APA Heritage Month Profiles: Hiroshi Kashiwagi, Poet, Playwright, Actor

May 18, 2011

Photos courtesy Soji Kashiwagi

When Hiroshi Kashiwagi was a sixth-grader in rural northern California in the 1920s, “What I Did Over the Weekend” time was an exercise in alienation. While his classmates shared thrilling tales of hunting in the woods and visiting scattered relatives for slumber parties, little Hiroshi's stories usually took place in his family’s fish store. He knew his weekend chore wouldn’t make any sense to his classmates: watching the water and soybeans trickle into a stone grinder for tofu-making, back when tofu was a strange and foreign thing.


      Hiroshi Kashiwagi and wife Sadako

So he started making up stories. In the fantastic land of his mind, he was a hunter, a hero, a regular boy.

“Where were my relatives? Did I have any at all? Maybe in Japan, but certainly none close by. Some boys told about going fishing and hunting which was boring to me … People listened to them. Why couldn’t I tell a hunting story? But I never went hunting.

One Monday morning when my turn came around, I went up front.  Strangely, I felt quite confident as I began, ‘Over the weekend I went hunting with my dog Spot.’ I had never held a gun in my hand, much less shot one, but I had the kids’ rapt attention. No one had heard of Spot either.  He was an invention.”

From Swimming in the American: A Memoir and Selected Writings by Hiroshi Kashiwagi

His dreaming confronted harsh reality with the outbreak of World War II. War against Japan meant anti-immigrant resentment focused itself on the nearest target: Japanese Americans. Already misunderstood, the line between Asians and Asian Americans was deliberately blurred when President Roosevelt issued Executive Order 9066 on February 19, 1942, calling for the Secretary of War to “protect against espionage” and avoid “sabotage to national defense material.” In order to “protect America,” both Japanese nationals and American citizens of Japanese descent were ordered imprisoned. The Kashiwagis joined tens of thousands of other families in prison camps across the United States.
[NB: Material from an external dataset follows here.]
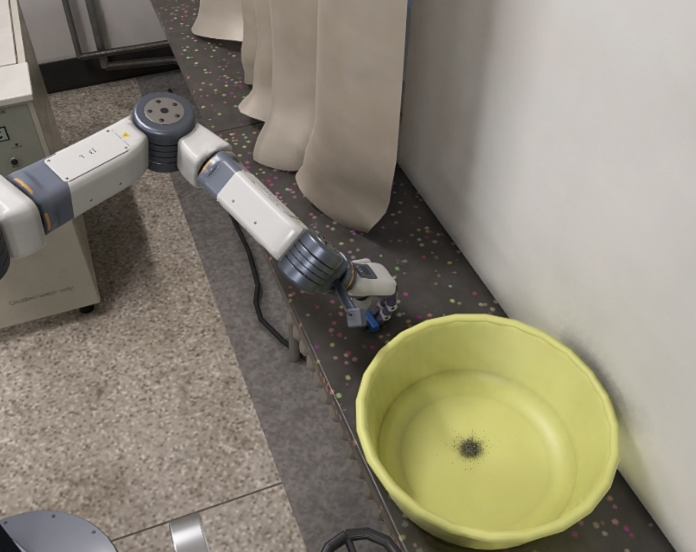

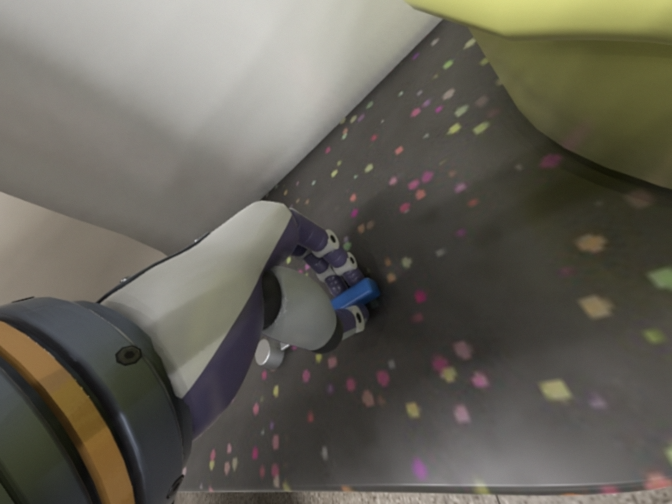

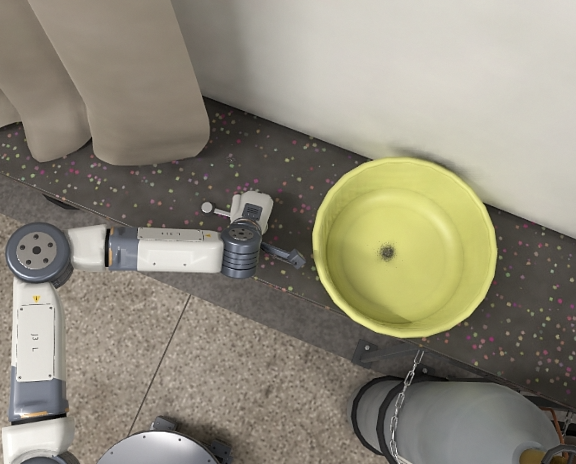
Hiroshi was 19 years old, and he describes camp time with a mixture of wonder, playfulness, and terror. His longtime interest in writing and performing found an outlet in camp, where he joined a writers club and tested out his material in front of an all-Japanese American audience (reaction: underwhelmed). Still, he persevered, hoping to become an actor for stage and screen.


            Hiroshi and Sadako Kashiwagi

Racism in the film industry was a constant obstacle, as was ostracization by a sector of the Japanese American community that disagreed with one choice he had made in camp: he refused to answer a so-called “loyalty questionnaire” issued during the war by the US government. That questionnaire included two questions:

Question #27:
Are you willing to serve in the armed forces of the United States on combat duty, wherever ordered?
Question #28:
Will you swear unqualified allegiance to the United States of America and faithfully defend the United States from any and all attack by foreign or domestic forces, and forswear any form of allegiance to the Japanese Emperor or any other foreign government, power, or organization?

From the “Statement of United States Citizenship of Japanese Ancestry”

Those that responded in any way besides “yes, yes” were branded “No-No Boys,” and called disloyal, traitors and worse. At a time when suspicions were high and the American-ness of Japanese Americans was constantly being questioned, anything less than two yeses was seen by some as contributing to the confusion. Still, Hiroshi refused to answer the questionnaire.

My position was this -- why was I, an American citizen, thrown in prison without cause, without due process? Why were they questioning my loyalty? I was an American, a loyal American. If they restored my status as a rightful citizen, let me go free, out of this prison, I would do anything required of me. Why should I answer the ambiguous questions? I would follow my conscience and refuse to register.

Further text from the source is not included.